Are incomes from interest on deposits at credit institutions subject to personal income tax in Vietnam?
Are incomes from interest on deposits at credit institutions subject to personal income tax in Vietnam?
Based on point g, clause 1, Article 3 of Circular 111/2013/TT-BTC, the regulations on tax-free incomes are as follows:
Tax-free incomes
- Based on the provisions of Article 4 of the Personal Income Tax Law, Article 4 of Decree No. 65/2013/ND-CP, the tax-free incomess include:
...
g) Income from interest on deposits at credit institutions, branches of foreign banks, interest from life insurance contracts; income from interest on bonds issued by the Government of Vietnam.
...
Thus, income from interest on deposits at credit institutions is subject to personal income tax exemption. Therefore, income from interest on deposits at credit institutions is not required to pay personal income tax.
Are incomes from interest on deposits at credit institutions subject to personal income tax in Vietnam? (Image from the Internet)
What are the personal income tax rates in Vietnam?
* Comprehensive Personal Income Tax Rates
Based on clause 1, Article 23 of the Personal Income Tax Law 2007, the comprehensive personal income tax rate applies to taxable income from capital investment, capital transfer, real estate transfer, lottery winnings, royalties, franchise, inheritance, and gifts.
According to clause 2, Article 23 of the Personal Income Tax Law 2007 as amended by clause 7, Article 2 of the Law Amending Tax Laws 2014, the current comprehensive personal income tax rates are:
Taxable Income | Tax Rate (%) |
Income from capital investment | 5 |
Income from royalties, franchise | 5 |
Income from lottery winnings | 10 |
Income from inheritance, gifts | 10 |
Income from capital transfer as stipulated in clause 1, Article 13 of the Personal Income Tax Law 2007 Income from securities transfer as stipulated in clause 1, Article 13 of the Personal Income Tax Law 2007 |
20 0.1 |
Income from real estate transfer | 2 |
* Progressive Personal Income Tax Rates
Based on Article 22 of the Personal Income Tax Law 2007, the progressive personal income tax rate applies to taxable income from business, salaries, and wages.

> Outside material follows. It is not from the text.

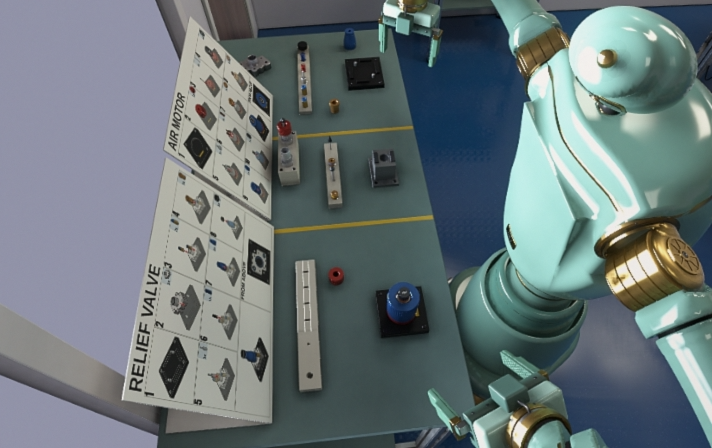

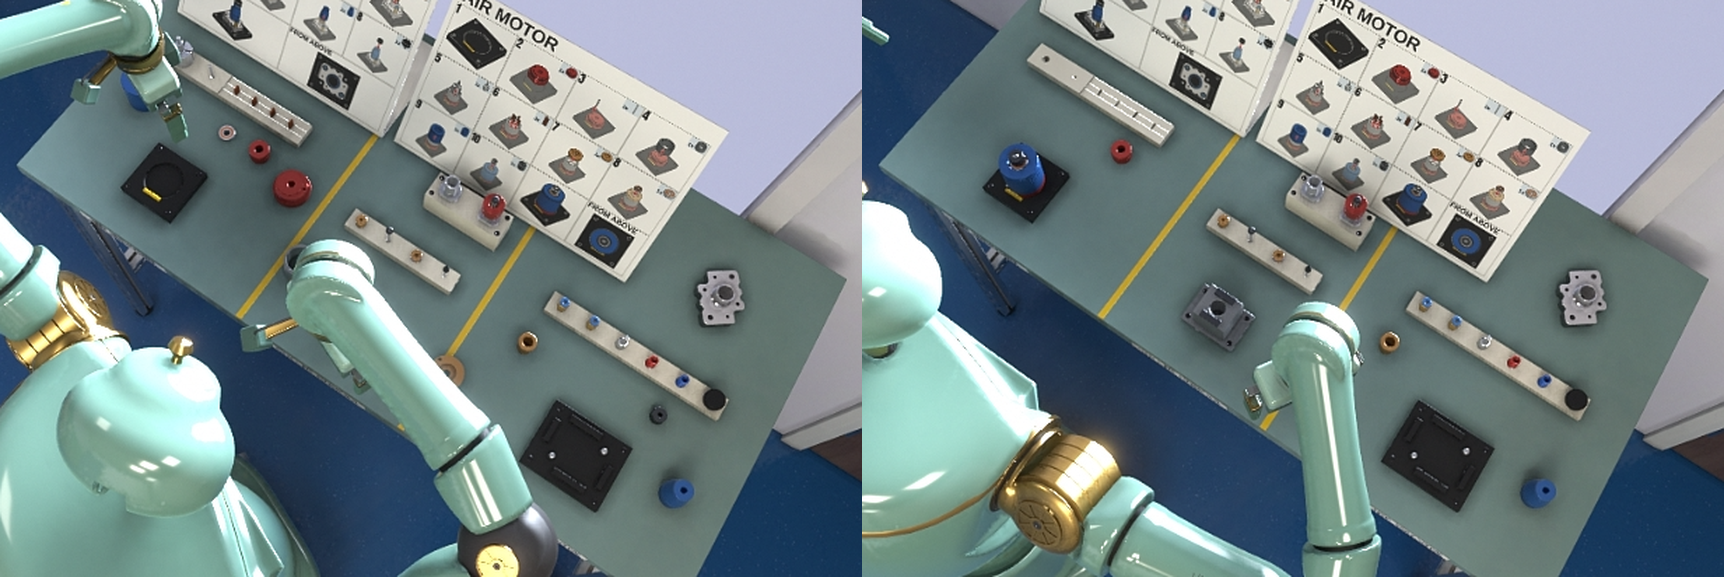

The current progressive personal income tax rates are:
Tax Bracket | Taxable Income/Year (Million VND) |
Taxable Income/Month (Million VND) |
Tax Rate (%) |
1 | Up to 60 | Up to 5 | 5 |
2 | Over 60 to 120 | Over 5 to 10 | 10 |
3 | Over 120 to 216 | Over 10 to 18 | 15 |
4 | Over 216 to 384 | Over 18 to 32 | 20 |
5 | Over 384 to 624 | Over 32 to 52 | 25 |
6 | Over 624 to 960 | Over 52 to 80 | 30 |
7 | Over 960 | Over 80 | 35 |
Which entities are personal income taxpayers in Vietnam?
Based on Article 2 of Decree 65/2013/ND-CP, individuals liable for personal income tax include resident individuals and non-resident individuals with taxable income as provided by law.
* Scope of taxable income determination for taxpayers:
- For resident individuals, taxable income is income generated within and outside the territorial boundaries of Vietnam, regardless of the place of income payment;
- For non-resident individuals, taxable income is income generated within Vietnam, regardless of the place of income payment.
* A resident individual is a person meeting one of the following conditions:
- Being present in Vietnam for 183 days or more in a calendar year or for 12 consecutive months from the first day of presence in Vietnam;
An individual's presence in Vietnam as prescribed at this point is their physical presence on the territory of Vietnam.
- Having a regular place of residence in Vietnam in one of the following two cases:
+ Having a registered permanent residence per the law on residence;
+ Having a rented house to live in Vietnam under the law on housing, with the rental contracts' terms lasting from 183 days or more in a tax year.
In case an individual has a regular place of residence in Vietnam as prescribed at this point but is physically present in Vietnam for less than 183 days in the tax year and cannot prove being a resident of another country, that individual shall be considered a resident in Vietnam.
* A non-resident individual is a person who does not meet the conditions of a resident individual.
What is the tax period for personal income tax for resident and non-resident individuals in Vietnam?
Based on Article 7 of the Personal Income Tax Law 2007 as amended by clause 3, Article 1 of the Amended Personal Income Tax Law 2012, the tax period for personal income tax for resident and non-resident individuals is as follows:
- The tax period for resident individuals is stipulated as follows:
+ The tax period is annually applicable to income from business; income from salaries and wages;
+ The tax period is for each occurrence of taxable income for income from capital investment; income from capital transfer, excluding income from securities transfer; income from real estate transfer; income from lottery winnings; income from royalties; income from the franchise; income from inheritance; income from gifts;
+ The tax period is for each transfer or annually for income from securities transfer.
- The tax period for non-resident individuals is calculated for each occurrence of taxable income applicable to all taxable incomes.